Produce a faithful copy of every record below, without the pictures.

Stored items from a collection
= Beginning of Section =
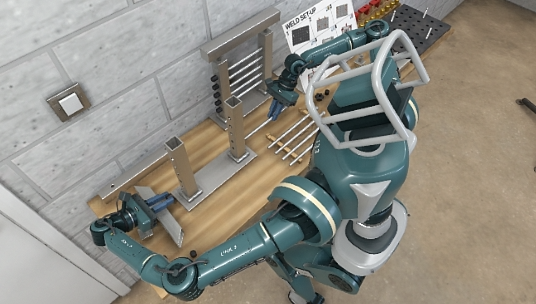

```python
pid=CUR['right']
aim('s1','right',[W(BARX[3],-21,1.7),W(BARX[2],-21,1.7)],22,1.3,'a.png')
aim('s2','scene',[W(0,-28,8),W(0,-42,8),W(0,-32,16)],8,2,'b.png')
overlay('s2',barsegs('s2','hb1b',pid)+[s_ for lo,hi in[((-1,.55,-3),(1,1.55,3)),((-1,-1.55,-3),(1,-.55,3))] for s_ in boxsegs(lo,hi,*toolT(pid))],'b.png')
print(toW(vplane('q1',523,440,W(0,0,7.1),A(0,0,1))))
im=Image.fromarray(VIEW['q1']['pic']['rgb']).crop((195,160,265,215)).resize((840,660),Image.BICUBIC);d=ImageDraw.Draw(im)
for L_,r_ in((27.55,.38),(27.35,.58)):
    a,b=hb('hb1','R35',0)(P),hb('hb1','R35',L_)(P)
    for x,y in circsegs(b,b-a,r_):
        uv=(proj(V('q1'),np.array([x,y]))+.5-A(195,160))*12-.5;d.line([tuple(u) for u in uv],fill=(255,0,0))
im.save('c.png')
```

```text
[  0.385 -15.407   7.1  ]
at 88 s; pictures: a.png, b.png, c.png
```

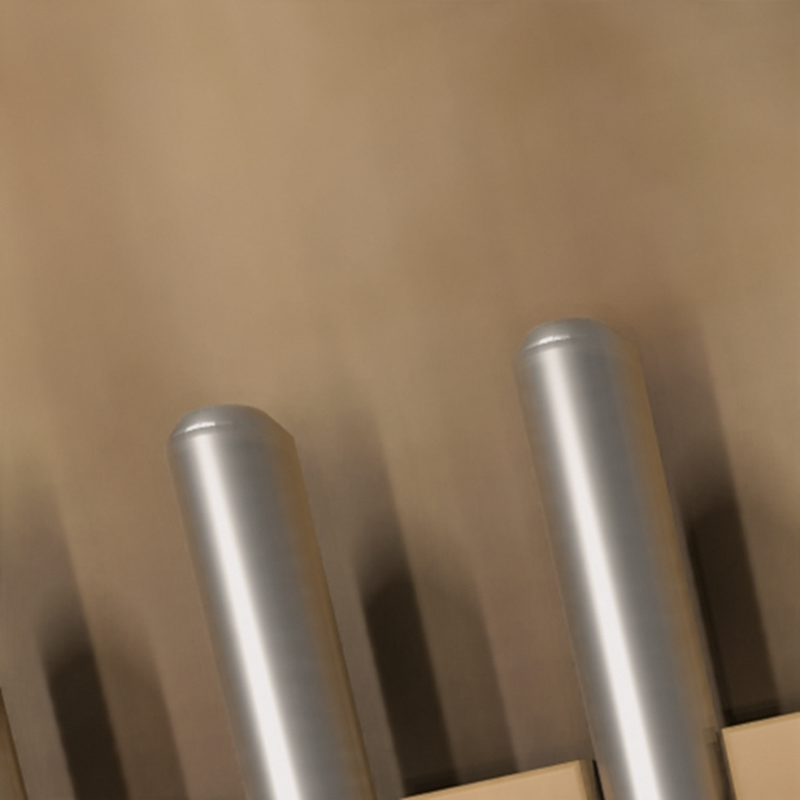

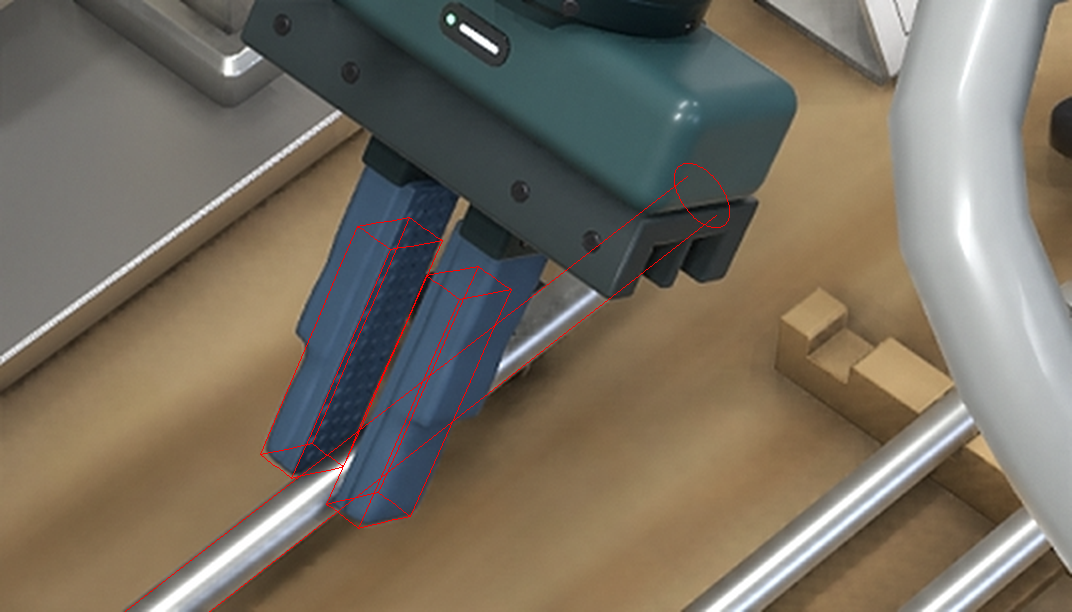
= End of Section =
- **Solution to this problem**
```python
pid=CUR['right']
aim('s1','right',[W(BARX[3],-21,1.7),W(BARX[2],-21,1.7)],22,1.3,'a.png')
aim('s2','scene',[W(0,-28,8),W(0,-42,8),W(0,-32,16)],8,2,'b.png')
overlay('s2',barsegs('s2','hb1b',pid)+[s_ for lo,hi in[((-1,.55,-3),(1,1.55,3)),((-1,-1.55,-3),(1,-.55,3))] for s_ in boxsegs(lo,hi,*toolT(pid))],'b.png')
print(toW(vplane('q1',523,440,W(0,0,7.1),A(0,0,1))))
im=Image.fromarray(VIEW['q1']['pic']['rgb']).crop((195,160,265,215)).resize((840,660),Image.BICUBIC);d=ImageDraw.Draw(im)
for L_,r_ in((27.55,.38),(27.35,.58)):
    a,b=hb('hb1','R35',0)(P),hb('hb1','R35',L_)(P)
    for x,y in circsegs(b,b-a,r_):
        uv=(proj(V('q1'),np.array([x,y]))+.5-A(195,160))*12-.5;d.line([tuple(u) for u in uv],fill=(255,0,0))
im.save('c.png')
```

```text
[  0.385 -15.407   7.1  ]
at 88 s; pictures: a.png, b.png, c.png
```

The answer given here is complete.